La gran oportunidad perdida de Ciudadanos

5 DIAS, Opinión

Albert Rivera anunció ayer su dimisión como presidente de Ciudadanos y su abandono de la política tras el descalabro electoral sufrido por su partido en las elecciones generales de este domingo. Ha sido la decisión correcta después de que la formación naranja haya perdido 8 de cada 10 de los diputados que tenía en la anterior legislatura, hasta quedarse en solo diez escaños. Sobre todo, porque ese desplome no ha sido casual, sino consecuencia de la deriva de un partido que había perdido su esencia hasta el punto de que algunos de sus impulsores originales habían desertado al no reconocerse en su mensaje.

Ciudadanos creció y triunfó mientras ocupó un espacio de centro reformista y moderno, mayoritariamente urbano, desligado del clientelismo de los grandes partidos y de sus lastres de corrupción, con postulados liberales y firmeza contra el nacionalismo. Por primera vez parecía que podía asentarse en España un partido que hiciese de bisagra, con capacidad para pactar tanto con socialistas como con populares y de impulsar desde ahí sus postulados de regeneración y modernización. Demoscópicamente vivió su momento dulce justo antes de la moción de censura de Pedro Sánchez contra el Gobierno de Mariano Rajoy. Ahí cometió su primer error de cálculo, pues probablemente habría estado en disposición de negociar su apoyo a esa moción a cambio de una convocatoria electoral rápida.

Pero su gran oportunidad perdida llegó tras las elecciones generales del 28A. Ciudadanos podía garantizar ahí la gobernabilidad y haber negociado su entrada en el Gobierno y la adopción de puntos clave de su programa. En lugar de ello se enrocó en postulados cada vez más derechistas con la aspiración de sustituir al PP en el Gobierno, y la propia formación se fue volviendo nacionalista a su manera. Además, entregó al PP, junto a los votos de Vox, Gobiernos autonómicos y ayuntamientos tras las elecciones territoriales sin contrapartidas de peso. Ahuyentó con ello a buena parte de los suyos y terminó por desdibujar su mensaje y perder centralidad. Puestos a votar nacionalismo español exacerbado, los electores han preferido a Vox.

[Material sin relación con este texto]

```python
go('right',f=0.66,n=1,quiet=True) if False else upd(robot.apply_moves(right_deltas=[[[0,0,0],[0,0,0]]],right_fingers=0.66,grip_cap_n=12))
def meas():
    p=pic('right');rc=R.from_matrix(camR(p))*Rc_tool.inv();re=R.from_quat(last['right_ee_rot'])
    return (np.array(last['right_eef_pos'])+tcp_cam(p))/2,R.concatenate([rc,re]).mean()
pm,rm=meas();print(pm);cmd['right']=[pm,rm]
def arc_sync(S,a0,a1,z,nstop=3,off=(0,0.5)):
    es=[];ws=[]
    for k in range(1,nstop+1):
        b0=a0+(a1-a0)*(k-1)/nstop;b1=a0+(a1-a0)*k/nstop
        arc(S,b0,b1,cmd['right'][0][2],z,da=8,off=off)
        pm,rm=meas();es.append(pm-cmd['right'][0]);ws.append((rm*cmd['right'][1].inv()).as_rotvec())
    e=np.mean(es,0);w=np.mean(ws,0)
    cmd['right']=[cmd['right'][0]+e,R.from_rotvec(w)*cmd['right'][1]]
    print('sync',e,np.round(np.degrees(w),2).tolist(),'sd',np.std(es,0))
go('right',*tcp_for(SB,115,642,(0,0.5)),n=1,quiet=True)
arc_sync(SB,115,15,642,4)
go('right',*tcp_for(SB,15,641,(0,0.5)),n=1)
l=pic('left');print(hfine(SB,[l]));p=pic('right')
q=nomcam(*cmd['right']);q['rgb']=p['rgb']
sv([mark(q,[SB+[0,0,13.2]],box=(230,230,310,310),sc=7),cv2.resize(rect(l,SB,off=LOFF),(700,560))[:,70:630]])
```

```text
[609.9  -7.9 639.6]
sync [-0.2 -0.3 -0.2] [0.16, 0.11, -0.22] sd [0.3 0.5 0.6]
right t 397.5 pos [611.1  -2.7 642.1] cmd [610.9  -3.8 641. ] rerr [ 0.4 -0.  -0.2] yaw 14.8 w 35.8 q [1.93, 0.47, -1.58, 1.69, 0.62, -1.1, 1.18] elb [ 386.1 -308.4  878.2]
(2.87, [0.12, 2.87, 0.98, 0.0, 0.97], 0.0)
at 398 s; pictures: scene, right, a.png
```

El desplome de Ciudadanos es tal que no le será fácil recuperarse. La salida de Rivera, eso sí, puede facilitar el apoyo del partido a una solución de Gobierno tras el puzle que han dejado las elecciones del 10N. Sus 10 escaños tienen poco peso, pero en algunas combinaciones teóricas (y ahora mismo todas lo son) pueden llegar a resultar decisivos. En ese caso, debería facilitar la gobernabilidad.